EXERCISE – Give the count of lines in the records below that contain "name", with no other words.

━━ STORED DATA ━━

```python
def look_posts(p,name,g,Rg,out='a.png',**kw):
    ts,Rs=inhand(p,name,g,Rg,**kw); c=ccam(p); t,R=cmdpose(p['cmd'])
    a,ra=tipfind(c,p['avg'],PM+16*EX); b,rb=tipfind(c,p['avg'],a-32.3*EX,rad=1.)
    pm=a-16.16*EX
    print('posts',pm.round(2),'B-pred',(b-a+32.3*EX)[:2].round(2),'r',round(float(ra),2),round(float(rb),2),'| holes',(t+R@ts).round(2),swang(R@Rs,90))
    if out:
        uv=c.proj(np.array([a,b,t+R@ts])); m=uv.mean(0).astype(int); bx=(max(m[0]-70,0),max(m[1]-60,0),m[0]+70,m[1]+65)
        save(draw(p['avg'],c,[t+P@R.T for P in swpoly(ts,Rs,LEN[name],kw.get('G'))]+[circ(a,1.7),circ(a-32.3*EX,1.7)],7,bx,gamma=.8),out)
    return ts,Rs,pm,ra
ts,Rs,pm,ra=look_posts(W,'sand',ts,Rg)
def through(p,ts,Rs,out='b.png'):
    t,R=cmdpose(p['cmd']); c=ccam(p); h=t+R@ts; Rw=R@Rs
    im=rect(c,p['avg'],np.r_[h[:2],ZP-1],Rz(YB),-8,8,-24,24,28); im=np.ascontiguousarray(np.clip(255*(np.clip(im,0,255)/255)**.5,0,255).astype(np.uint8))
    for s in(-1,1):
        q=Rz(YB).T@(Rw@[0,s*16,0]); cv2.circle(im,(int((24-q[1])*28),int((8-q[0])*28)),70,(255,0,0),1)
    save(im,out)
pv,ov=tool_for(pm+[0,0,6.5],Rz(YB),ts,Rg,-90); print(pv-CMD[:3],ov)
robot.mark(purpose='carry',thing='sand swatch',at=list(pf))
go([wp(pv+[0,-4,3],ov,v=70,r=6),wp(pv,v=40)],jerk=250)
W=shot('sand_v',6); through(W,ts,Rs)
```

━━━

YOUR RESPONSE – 3